I've been saving myself for the final climb - the col du petrol station.  It's a perfectly symetrical hill only 150m in elevation but it's at the end of the ride so feels like a 1:5 (actually, bits of it are).  I stopped on it yesterday to buy some Lucozade but today I have to cruise past the petrol station and carry on.  At least I know it's only 2 miles to the finish of the bike and I am glad because the saddle is starting to rattle my bones.

One last flourish jumping off the bike with one toe touching the ground just before my front tyre crosses the dismount line.  Showboater?  Me?

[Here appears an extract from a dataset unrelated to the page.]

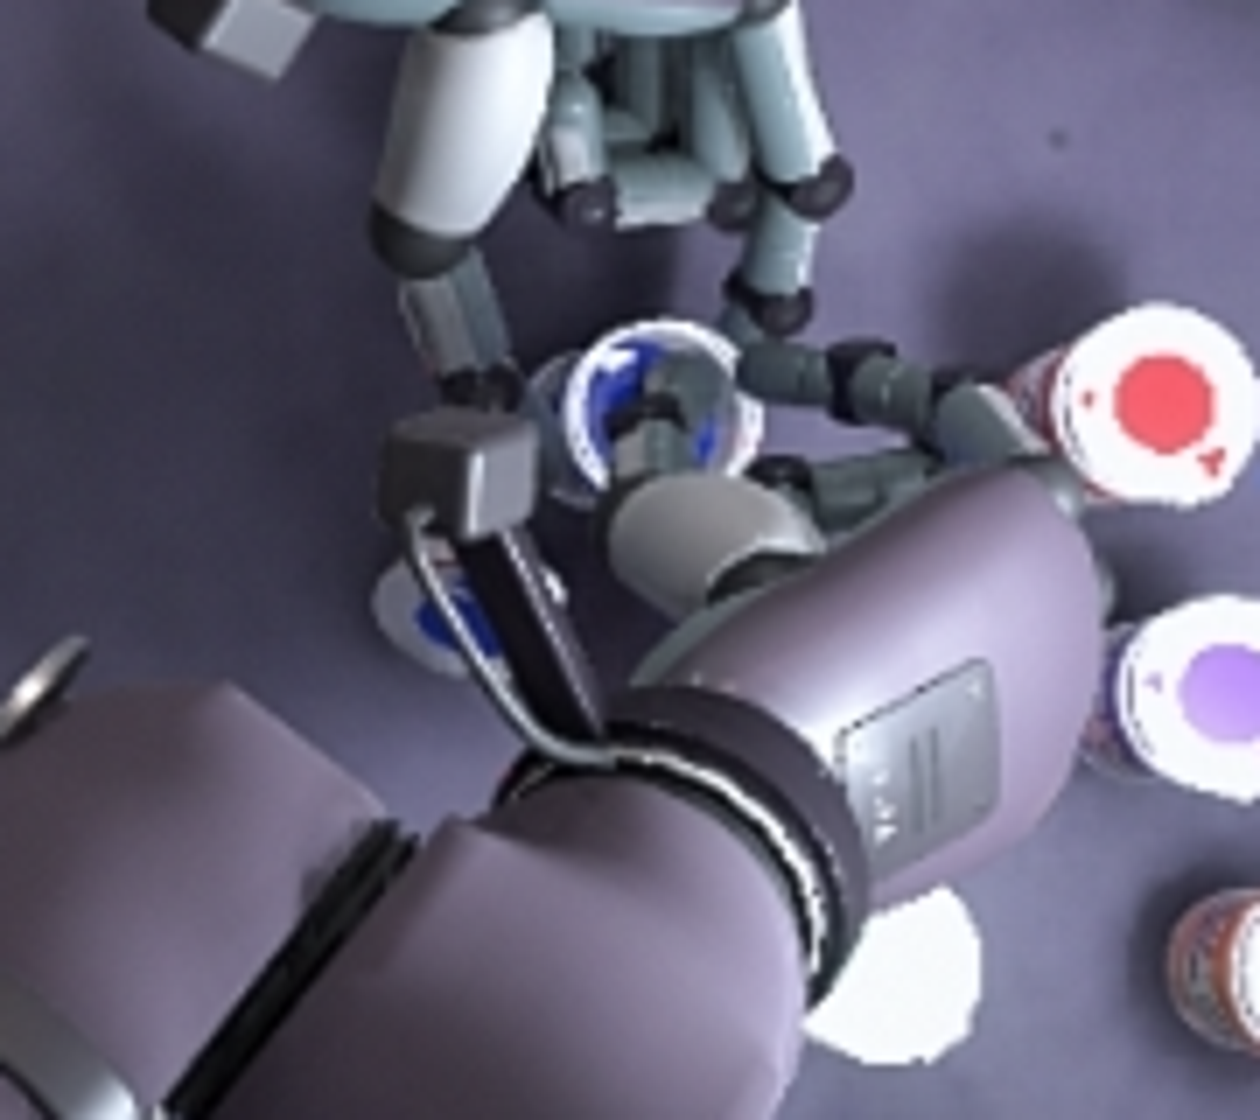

I wish I could say I quickly changed into running shoes but I only removed one knee warmer so have to take one trainer off and put it on again - mainly to avoid looking like a numpty, not really caring about being too warm.  I take my run transition a bit easy with lots of people passing me now.  I'm used to this.  We head down the path past the steam train, thinking we're going to have a classics moment here but the race diverts under the railway bridge as the train passes over head and then we're into the wilderness of... the visitor car park.  It's not exactly inspiring and I'm starting to lose the will to live until we cross the road and start to queue over a small bridge waiting for a gate crossing.  The water beneath looks lovely and deep and I ask if anyone wants a swim.

The chap next to me is passing everyone and chivvying us along.  Another man says, "there's a way to go yet lad".  "We're only running  to the top" he says and we all agree not to laugh too loud when he gets cramp.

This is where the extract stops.